We report the results of high-resolution dc magnetization and specific-heat measurements at very low temperatures for a single crystal \color{black} of UBe$_{13}$ in magnetic fields applied along the [001] and [111] directions, in both the normal and superconducting states. In the normal state, magnetic susceptibility $χ(T) = M/H$ exhibits a logarithmic temperature dependence over a wide temperature range (1-20 K). However, with increasing field, this non-Fermi-liquid (NFL) behavior of $χ(T) $ at low temperatures is suppressed. Moreover, a susceptibility maximum occurs below 4 T, whereas Fermi-liquid coherence is recovered above 8 T. In addition, thermodynamic anomalies ($T_{\rm A}$ and $H_{\rm A}$) occur in both magnetic susceptibility and specific heat at intermediate fields (6--10 T) along the [111] direction.
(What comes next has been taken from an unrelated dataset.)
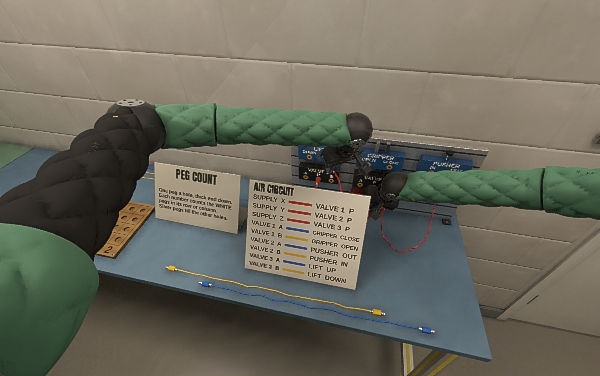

Furthermore, a nontrivial fifth-order nonlinear susceptibility is observed in the normal-state magnetization of UBe$_{13}$. These results suggest a close relationship between the field-induced multipolar correlations of $5f$-electron degrees of freedom and the Fermi-surface reconstruction accompanying the crossover from the NFL state to the Fermi-liquid state in UBe$_{13}$.

Figures (14)

• Figure 1: Temperature dependence of magnetic susceptibility of UBe$_{13}$ in $H ||$[001] at 0.1 T. Inset: temperature dependence of inverse susceptibility, with solid line representing Curie--Weiss fitting.
• Figure 2: Magnetization curve of UBe$_{13}$ at the lowest temperature of 80 mK along $H ||$ [111], where the arrows denote the increasing and decreasing processes.
• Figure 3: Temperature dependence of the magnetic susceptibility ($\chi = M/H$) of UBe$_{13}$ for $H ||$ [001] at 1, 8, and 13 T.
• Figure 4: Temperature dependence of magnetic susceptibility ($\chi = M/H$) of UBe$_{13}$ along $H ||$ [111] at 1, 8, and 13 T.
• Figure 5: (a) Temperature dependence of magnetic susceptibility ($\chi = M/H$) of UBe$_{13}$ along $H ||$ [111] at 2, 3.5, 5, and 6 T. (b) Temperature dependence of $\chi = M/H$ at 6 T ($H ||$ [111]) with its temperature derivative $d(M/H)/dT$. Here, the light-blue shaded region denotes the observed anomaly ($T_{\rm A}^{\chi }$) in the normal state, defined as the maximum in $d(M/H)/dT$.